On his debut album, “In Your Time“, Hicks demonstrates that, although he has a reverence for those artists he learned from, he’s far from a stuck-in-the-past purist. The title track, written by Hicks, from this live CD could be identified as modern soul music, but it is tinged with swinging horns and jazzy guitar licks. The acoustic ballad “The Fall” brings the listener along on Hicks’ sentimental thoughts of a relationship on its last leg. He leaves behind the bigger band sound, opting for sparse accompaniment that drives home the nakedness of emotion in the song. The recording also features classics including “Georgia” and the Archie Bell & the Drells song “Tighten Up”.

Backed by several bands and such musicians as Nashville veteran Billy Earl McClelland, Hicks has entertained audiences at festivals, clubs and fraternities while sharing the bill with some of his idols such as Percy Sledge along the way. ( 2006)

The Hoover, Alabama, native, born October 7, 1976, first stepped onto the entertainment stage at Corey’s Sports Bar in Birmingham. The audience numbered only a few more than his age. It was just the beginning of a long-running love affair with music and the stage for the 15-year-old blues singer.
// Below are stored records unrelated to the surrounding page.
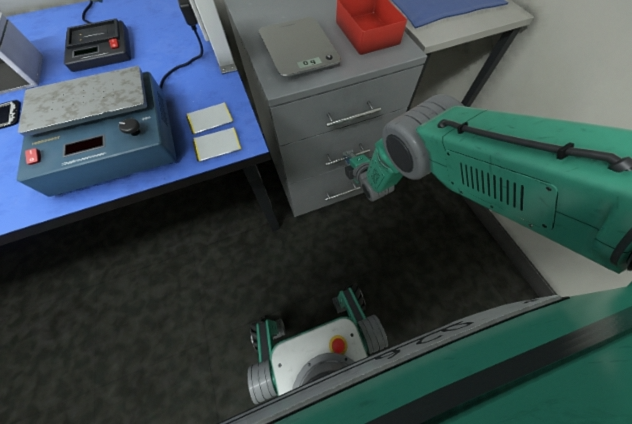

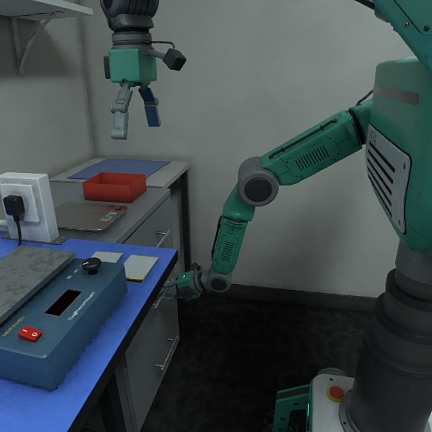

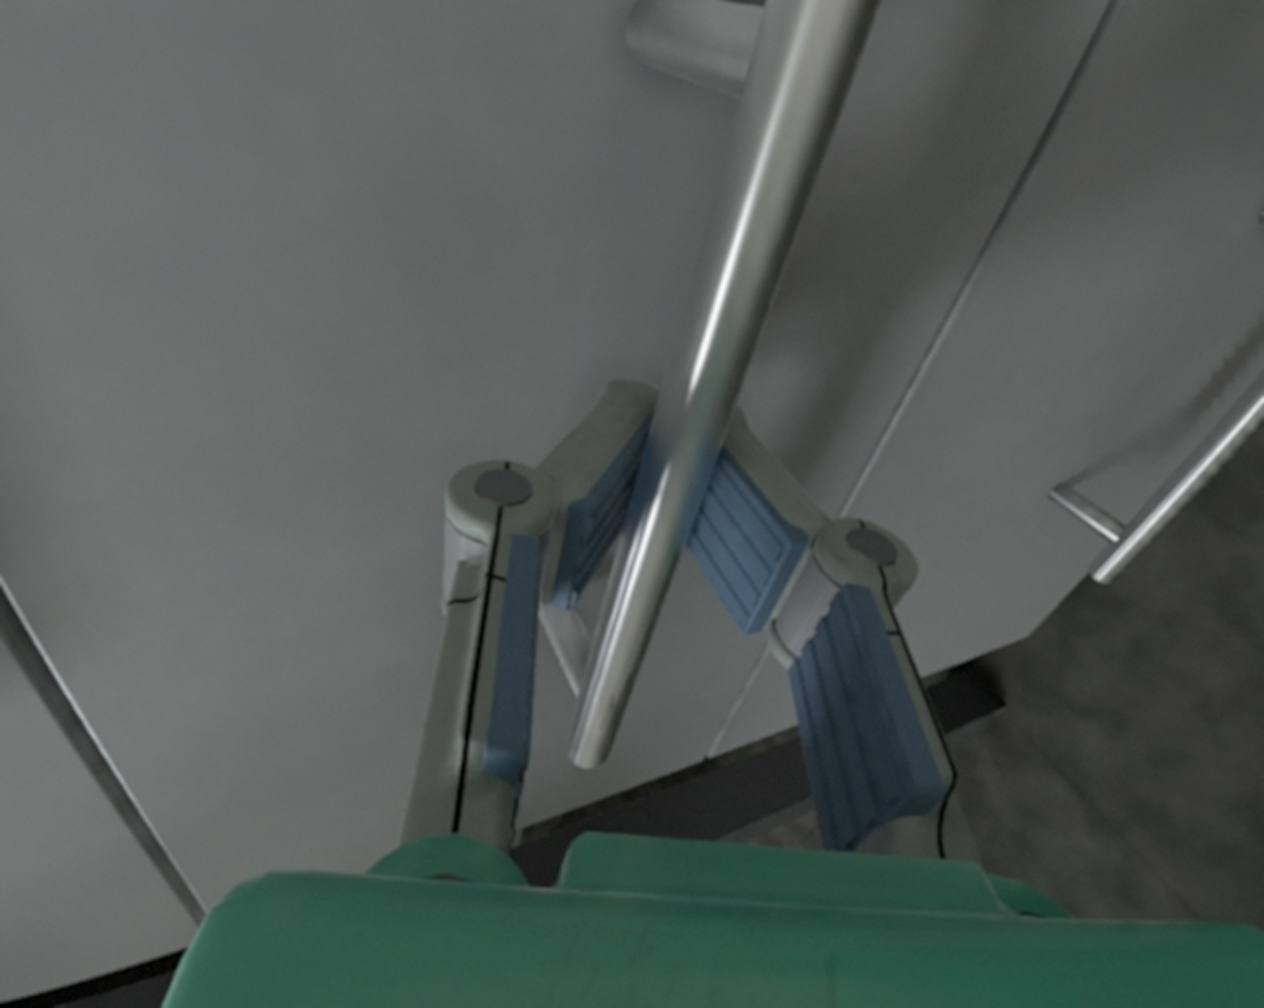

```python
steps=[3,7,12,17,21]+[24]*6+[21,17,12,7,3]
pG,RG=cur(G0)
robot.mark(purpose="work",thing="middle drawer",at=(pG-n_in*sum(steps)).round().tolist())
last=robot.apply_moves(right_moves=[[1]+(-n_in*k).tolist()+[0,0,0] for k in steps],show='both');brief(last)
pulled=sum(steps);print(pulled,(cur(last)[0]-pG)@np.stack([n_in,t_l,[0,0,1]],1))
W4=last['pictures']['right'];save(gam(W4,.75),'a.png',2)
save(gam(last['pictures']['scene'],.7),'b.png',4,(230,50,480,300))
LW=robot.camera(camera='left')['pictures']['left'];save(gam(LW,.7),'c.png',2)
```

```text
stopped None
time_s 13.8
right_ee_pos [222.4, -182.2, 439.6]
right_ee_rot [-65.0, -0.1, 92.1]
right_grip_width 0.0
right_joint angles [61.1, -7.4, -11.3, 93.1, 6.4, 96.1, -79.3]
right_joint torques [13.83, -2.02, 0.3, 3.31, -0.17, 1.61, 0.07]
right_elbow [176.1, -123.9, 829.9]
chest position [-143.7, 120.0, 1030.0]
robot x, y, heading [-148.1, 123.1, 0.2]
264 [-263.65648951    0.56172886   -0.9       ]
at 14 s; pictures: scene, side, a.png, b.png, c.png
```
Early on Hicks learned to “just be me.” “I hired a sideman when I was 17 years old. A guitar player named Billy Earl McClelland who was Delbert (Mc)Clinton’s old guitar player. We worked together when I was at Auburn, he told him that I was a natural entertainer and I shouldn’t worry about putting on a show. I should just be the person I was and that was entertainment enough. I had never thought about it that way until he told me that. I was able to loosen up and just be me." Billy Earl McClelland was in his mid-40’s when he worked with Hicks way back in those early Auburn days.

Hicks first tasted success during his days at Auburn University when he was joined by David Schrimcher, Patrick Lunceford, Philip McGowan, Steven Jackson and Michael Douglas and formed “Passing Through” a pretty decent jam band playing gigs on college campuses throughout the South and at clubs along the Gulf Coast.

When Passing Through members went separate ways, Hicks formed a short-lived Fletch Lives band, including Quinn Borland and 8-10 members with only about an eight-song repertoire. The Florabama Club on the Gulf Coast where Hicks says he cut his musical teeth, was a favorite gig for Fletch Lives.

For his own questionable reasons, Hicks became a college dropout in 1997. He was at a turning point and, as it always would, music guided his decision. From his autobiography, Heart Full of Soul: “For a million probably lousy reasons, I just couldn’t take even another moment to do the right thing. As I saw it, the time had finally come to try to do the only thing I ever wanted to do.”

Hicks left college and committed to his music and to entertaining as his life’s work. With band members Jon Cook on lead guitar and vocal, Jay Knorr, drums and vocal, Ian Correy, bass, Eddie Ayers, percussion, Brandon Kidd, alto sax, and Wade Johnson, trombone, Hicks released his first independent CD, “In Your Time,” recorded live to save on production costs. He was 19 years old. The fledging entertainer and his band hit the road to promote the new CD. On the not-so-glamorous “chitlin’ circuit” through the South, Hicks learned much about performing before a live audience and building a show. What he took away, he still lives by--”either you entertain people, or you go home.”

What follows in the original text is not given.